Spatial Polarization Multiplexing: Single-Shot Invisible Shape and Reflectance Recovery
Tomoki Ichikawa, Ryo Kawahara, Ko Nishino
TL;DR
This work introduces Spatial Polarization Multiplexing (SPM), a single-shot polarized-pattern method that jointly recovers an object's shape and reflectance while remaining invisible to the eye. By encoding AoLP per-pixel with a constrained de Bruijn sequence, SPM enables robust decoding, polarimetric diffuse–specular decomposition, and BRDF estimation from one image, including dynamic scenes through shifted patterns for adaptive resolution. The approach combines polarization theory (AoLP/DoLP, Stokes/Mueller calculus) with a tailored pattern design and dynamic programming-based decoding to achieve accurate geometry and radiometry without altering appearance.
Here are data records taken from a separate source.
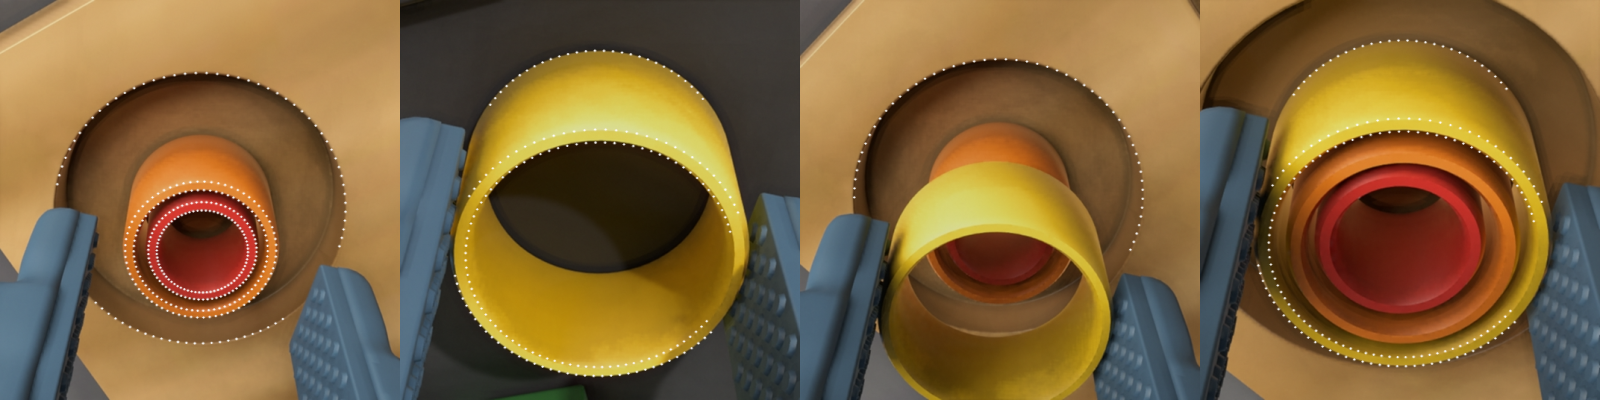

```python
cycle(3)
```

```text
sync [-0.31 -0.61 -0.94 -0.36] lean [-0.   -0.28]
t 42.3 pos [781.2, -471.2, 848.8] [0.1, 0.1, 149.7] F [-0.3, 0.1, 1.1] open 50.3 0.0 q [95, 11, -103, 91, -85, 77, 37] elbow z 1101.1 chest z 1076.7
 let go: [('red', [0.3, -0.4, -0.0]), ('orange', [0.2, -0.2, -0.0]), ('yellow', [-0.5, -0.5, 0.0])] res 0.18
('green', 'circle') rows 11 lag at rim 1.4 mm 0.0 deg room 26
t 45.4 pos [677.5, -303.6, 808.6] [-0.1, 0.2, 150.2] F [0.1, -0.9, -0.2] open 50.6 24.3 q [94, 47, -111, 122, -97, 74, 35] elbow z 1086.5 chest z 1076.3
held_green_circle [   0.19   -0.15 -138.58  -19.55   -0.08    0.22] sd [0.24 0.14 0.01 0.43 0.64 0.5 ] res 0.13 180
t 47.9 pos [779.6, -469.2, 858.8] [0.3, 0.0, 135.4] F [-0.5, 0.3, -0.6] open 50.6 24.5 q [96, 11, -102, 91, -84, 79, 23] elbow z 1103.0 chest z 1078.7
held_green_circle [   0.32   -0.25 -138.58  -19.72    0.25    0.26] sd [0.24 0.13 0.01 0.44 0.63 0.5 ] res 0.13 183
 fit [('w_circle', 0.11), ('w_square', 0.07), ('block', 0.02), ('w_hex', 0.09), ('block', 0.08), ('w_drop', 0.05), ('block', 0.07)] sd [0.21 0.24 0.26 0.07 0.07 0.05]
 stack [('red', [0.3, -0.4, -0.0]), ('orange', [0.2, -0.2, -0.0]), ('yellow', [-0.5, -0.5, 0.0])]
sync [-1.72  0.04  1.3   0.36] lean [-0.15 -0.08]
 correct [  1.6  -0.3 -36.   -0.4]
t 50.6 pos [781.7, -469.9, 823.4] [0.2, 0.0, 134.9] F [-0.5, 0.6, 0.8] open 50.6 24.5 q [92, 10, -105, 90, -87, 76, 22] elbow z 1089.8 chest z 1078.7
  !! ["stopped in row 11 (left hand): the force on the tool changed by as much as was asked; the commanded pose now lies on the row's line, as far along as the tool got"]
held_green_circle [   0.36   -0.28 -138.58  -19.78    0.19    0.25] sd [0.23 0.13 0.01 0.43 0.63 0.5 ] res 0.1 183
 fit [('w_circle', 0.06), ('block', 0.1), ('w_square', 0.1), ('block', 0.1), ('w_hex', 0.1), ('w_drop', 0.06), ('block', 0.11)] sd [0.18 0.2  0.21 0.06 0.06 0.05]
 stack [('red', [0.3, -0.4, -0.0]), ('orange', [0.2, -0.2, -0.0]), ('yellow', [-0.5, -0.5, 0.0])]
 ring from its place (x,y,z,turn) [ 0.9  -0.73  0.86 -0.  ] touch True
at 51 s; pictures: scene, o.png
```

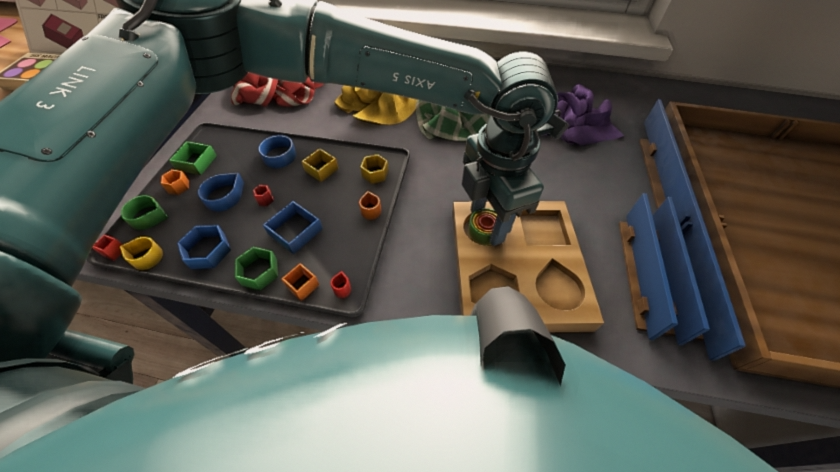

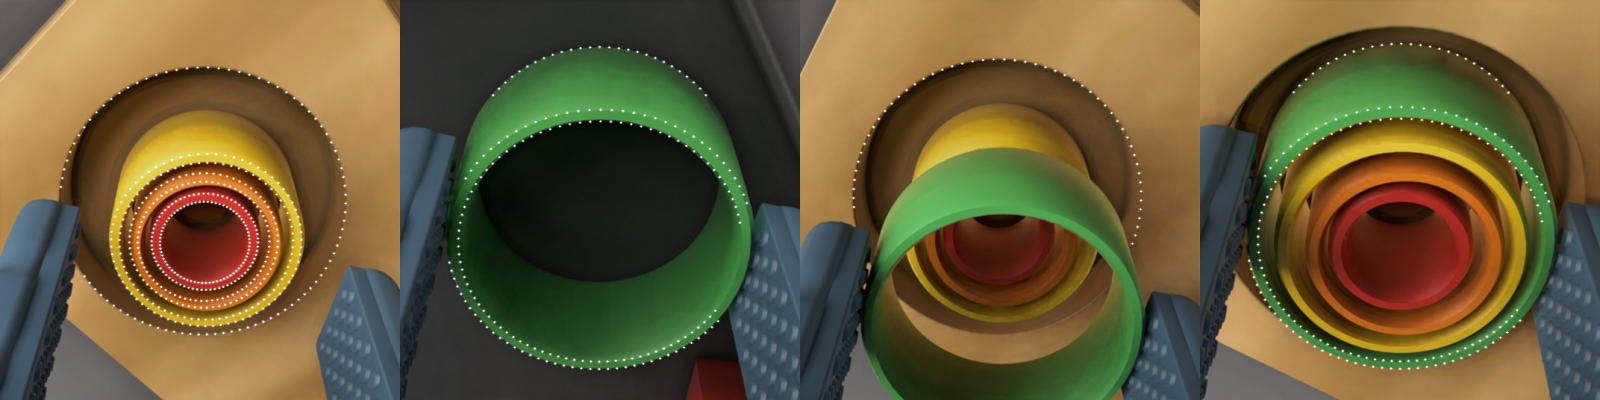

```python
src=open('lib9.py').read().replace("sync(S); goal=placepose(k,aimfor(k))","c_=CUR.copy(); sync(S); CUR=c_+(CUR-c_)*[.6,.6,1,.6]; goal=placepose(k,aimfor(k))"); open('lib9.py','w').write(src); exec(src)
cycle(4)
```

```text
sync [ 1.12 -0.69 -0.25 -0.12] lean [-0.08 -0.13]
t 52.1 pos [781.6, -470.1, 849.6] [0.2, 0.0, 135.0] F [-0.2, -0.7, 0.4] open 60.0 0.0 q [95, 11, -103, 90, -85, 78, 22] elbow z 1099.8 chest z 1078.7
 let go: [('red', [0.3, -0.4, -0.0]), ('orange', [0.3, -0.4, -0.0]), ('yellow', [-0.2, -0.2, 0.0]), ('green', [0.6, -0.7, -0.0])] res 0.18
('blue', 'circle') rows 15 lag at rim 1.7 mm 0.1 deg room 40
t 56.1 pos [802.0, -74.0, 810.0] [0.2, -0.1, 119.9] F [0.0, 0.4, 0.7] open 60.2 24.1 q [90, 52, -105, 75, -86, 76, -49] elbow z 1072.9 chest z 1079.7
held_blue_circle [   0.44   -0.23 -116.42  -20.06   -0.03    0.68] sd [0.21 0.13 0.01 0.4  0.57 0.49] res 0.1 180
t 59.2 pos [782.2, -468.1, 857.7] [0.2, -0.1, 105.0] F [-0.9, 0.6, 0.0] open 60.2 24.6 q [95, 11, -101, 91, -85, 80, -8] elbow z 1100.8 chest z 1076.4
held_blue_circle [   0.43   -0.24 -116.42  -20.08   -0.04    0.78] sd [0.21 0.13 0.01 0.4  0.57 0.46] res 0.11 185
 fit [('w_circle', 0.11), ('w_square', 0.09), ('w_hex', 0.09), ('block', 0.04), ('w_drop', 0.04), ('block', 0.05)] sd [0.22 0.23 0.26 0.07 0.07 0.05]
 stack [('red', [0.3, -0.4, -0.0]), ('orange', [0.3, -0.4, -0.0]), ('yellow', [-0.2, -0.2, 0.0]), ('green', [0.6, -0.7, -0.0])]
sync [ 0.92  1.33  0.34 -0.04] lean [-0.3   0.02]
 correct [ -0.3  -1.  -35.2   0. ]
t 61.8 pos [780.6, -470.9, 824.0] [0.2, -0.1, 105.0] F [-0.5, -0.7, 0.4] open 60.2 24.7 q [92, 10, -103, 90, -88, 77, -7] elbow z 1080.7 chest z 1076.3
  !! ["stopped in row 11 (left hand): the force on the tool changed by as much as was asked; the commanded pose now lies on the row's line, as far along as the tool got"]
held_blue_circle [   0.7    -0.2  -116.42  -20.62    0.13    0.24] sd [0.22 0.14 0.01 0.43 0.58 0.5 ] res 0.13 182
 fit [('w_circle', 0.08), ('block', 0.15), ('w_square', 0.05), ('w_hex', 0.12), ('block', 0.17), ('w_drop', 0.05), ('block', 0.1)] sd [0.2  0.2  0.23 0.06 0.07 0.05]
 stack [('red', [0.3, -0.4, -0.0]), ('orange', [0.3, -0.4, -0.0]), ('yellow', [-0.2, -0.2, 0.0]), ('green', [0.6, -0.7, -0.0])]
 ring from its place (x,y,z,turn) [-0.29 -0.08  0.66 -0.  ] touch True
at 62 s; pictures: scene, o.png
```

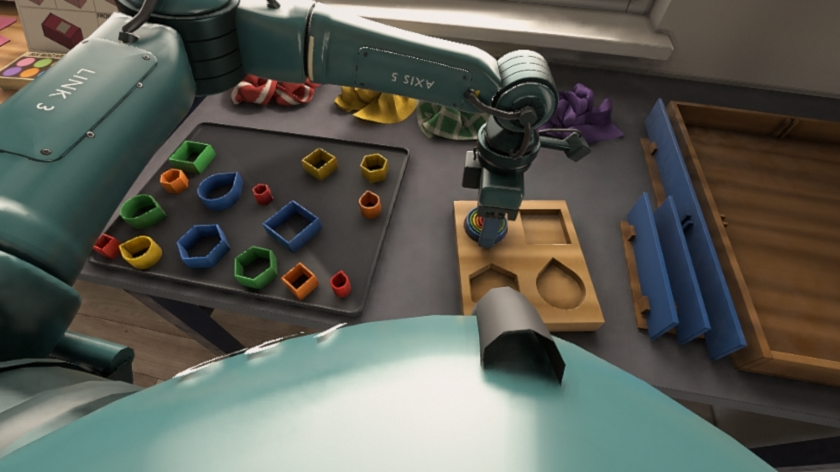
Experimental results on static and dynamic objects demonstrate precise depth, normal maps, polarimetric decomposition, relighting, and adaptive high-resolution sensing, highlighting the method's potential for unseen sensing and real-time 3D appearance capture.
Abstract
We propose spatial polarization multiplexing (SPM) for joint sensing of shape and reflectance of a static or dynamic deformable object, which is also invisible to the naked eye. Past structured-light methods are limited to shape acquisition and cannot recover reflectance as they alter scene appearance. Our key idea is to spatially multiplex a polarization pattern to encode the incident ray and also densely sample the reflected light. We derive a quantized polarized light pattern that can be robustly and uniquely decoded from the reflected Angle of Linear Polarization (AoLP) values. It also enables single-shot disentanglement of polarimetric diffuse and specular reflections for accurate BRDF estimation. We achieve this spatial polarization multiplexing (SPM) with a constrained de Bruijn sequence. We validate this novel invisible single-shot shape and reflectance method with real static and dynamic objects. The results demonstrate the effectiveness of SPM for accurate shape and BRDF measurement which opens new avenues of application for 3D sensing thanks to its invisibility and ability to jointly recover the radiometric properties.